If a violation of this Article 11 by Purchaser has occurred and Purchaser
proceeds to close the transactions contemplated under this Agreement, Seller
shall not be entitled to any damages, liquidated or otherwise, on account of any
such breach.
C. In the event this Agreement is terminated, Purchaser and
Purchaser's Representatives shall promptly return to Seller all originals and
copies of the "Property Information" described in Section 11.D(i) hereof in the
possession of Purchaser or Purchaser's Representatives.
D. As used in this Agreement, the term "PROPERTY INFORMATION"
shall mean:
(i) All information and documents relating to the Property,
the operation thereof or the sale thereof (including, without
limitation, Leases, Service Contracts, and Permits and Licenses)
furnished to, or otherwise made available by Seller or any of Seller's
Transaction Affiliates (as herein defined) for review by, Purchaser, or
its respective directors, officers, employees, affiliates, partners,
brokers, agents, title insurers, surveyors or other representatives,
including, without limitation, attorneys, accountants, contractors,
consultants, engineers and financial advisors (collectively,
"PURCHASER'S REPRESENTATIVES"); and
(ii) All analyses, compilations, data, studies, reports or
other information or documents prepared or obtained by Purchaser or
Purchaser's Representatives containing or based in any material part on
any information or documents described in the preceding clause (i).
E. In addition to any other remedies available to Seller under
this Agreement, Seller shall have the right to seek equitable relief, including,
without limitation, injunctive relief or specific performance, against Purchaser
or Purchaser's Representatives in order to enforce the provisions of this
Section 11.
34
F. The provisions of this Section 11 shall survive the
termination of this Agreement.
12. MISCELLANEOUS
A. All understandings and agreements heretofore had between
Seller and Purchaser with respect to the Property are merged in this Agreement,
which alone fully and completely expresses the agreement of the parties.
B. Neither this Agreement nor any interest hereunder shall be
assigned or transferred by Purchaser without the prior written consent of
Seller, except to (i) an entity controlled and owned by Purchaser or an entity
under common ownership and control with Purchaser (collectively, a "PURCHASER
ENTITY") or (ii) an entity owned and controlled by a Purchaser Entity and an
entity owned and controlled by Xxxxxx-Xxxxx Partners (the entities described in
(i) and (ii) above are herein collectively referred to as a "PURCHASER
AFFILIATE").
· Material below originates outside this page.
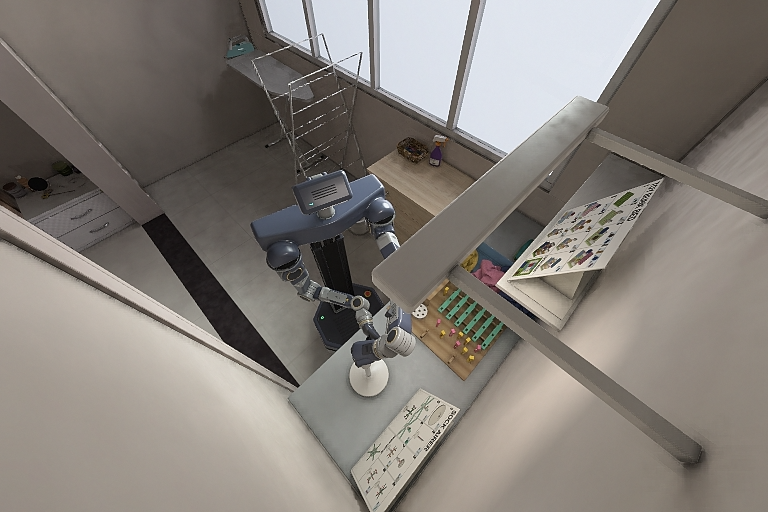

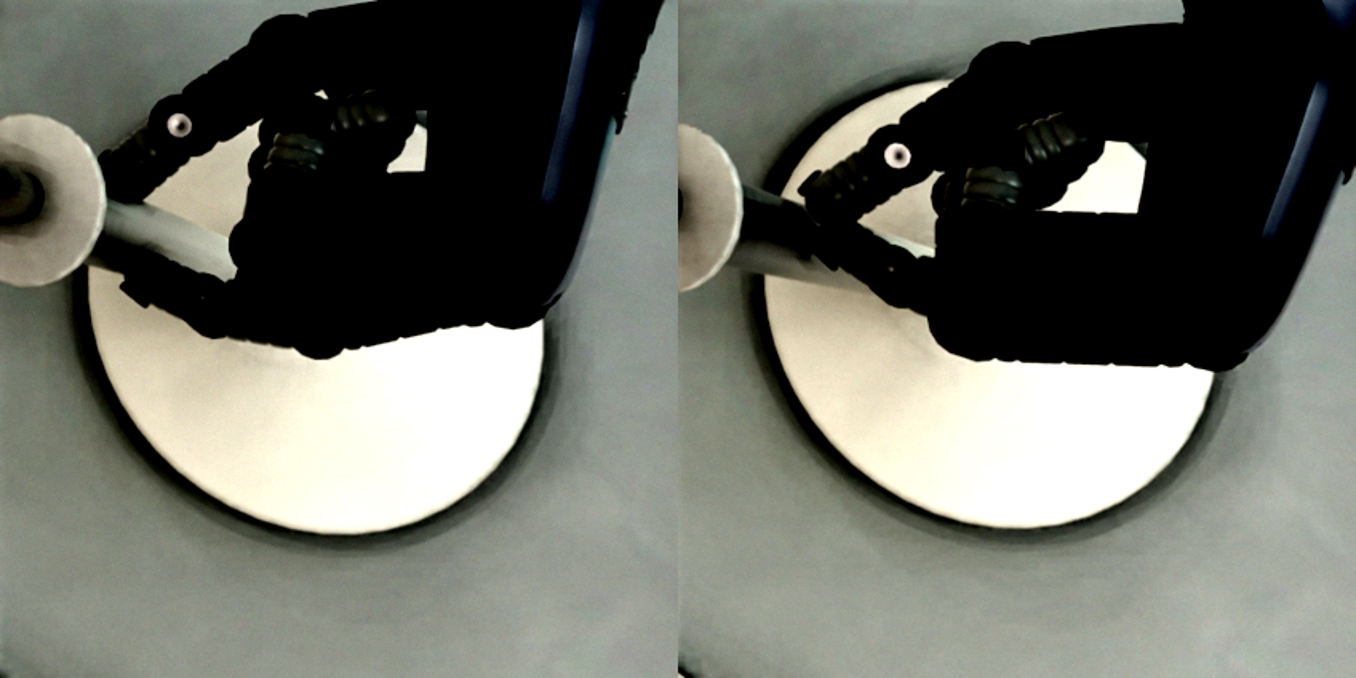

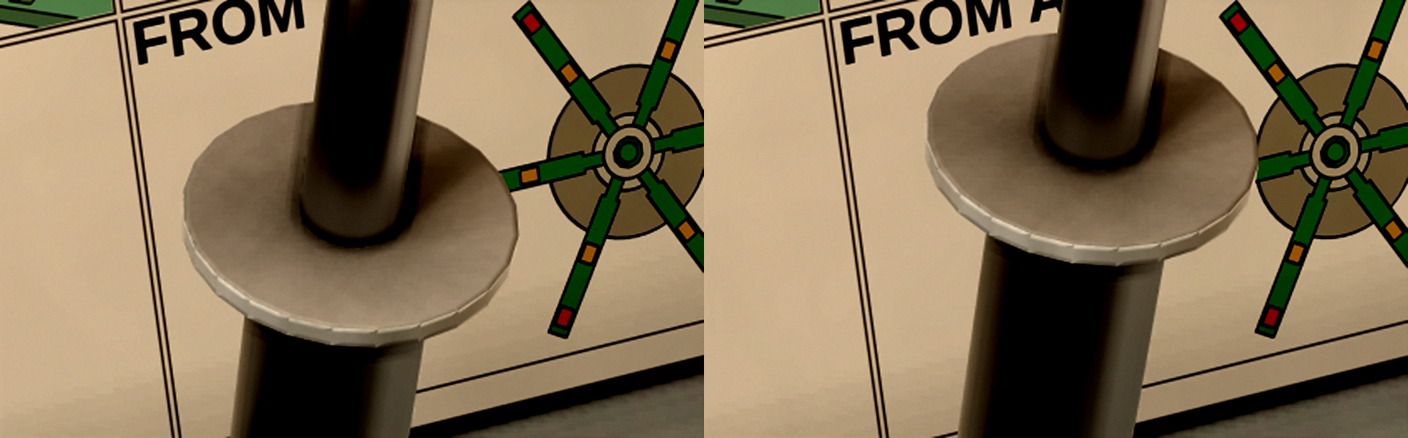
No assignment to a Purchaser Affiliate or to an approved unrelated
third party shall relieve the original Purchaser from its obligations hereunder.
In the event Purchaser makes a permitted assignment of this Agreement, the
assignee thereof, including, without limitation, a Purchaser Affiliate, shall
assume all of the obligations of Purchaser hereunder and Purchaser shall deliver
to Seller at Closing a fully executed copy of the document evidencing the
assignment and assumption.
C. This Agreement shall not be modified or amended except in a
written document signed by Seller and Purchaser.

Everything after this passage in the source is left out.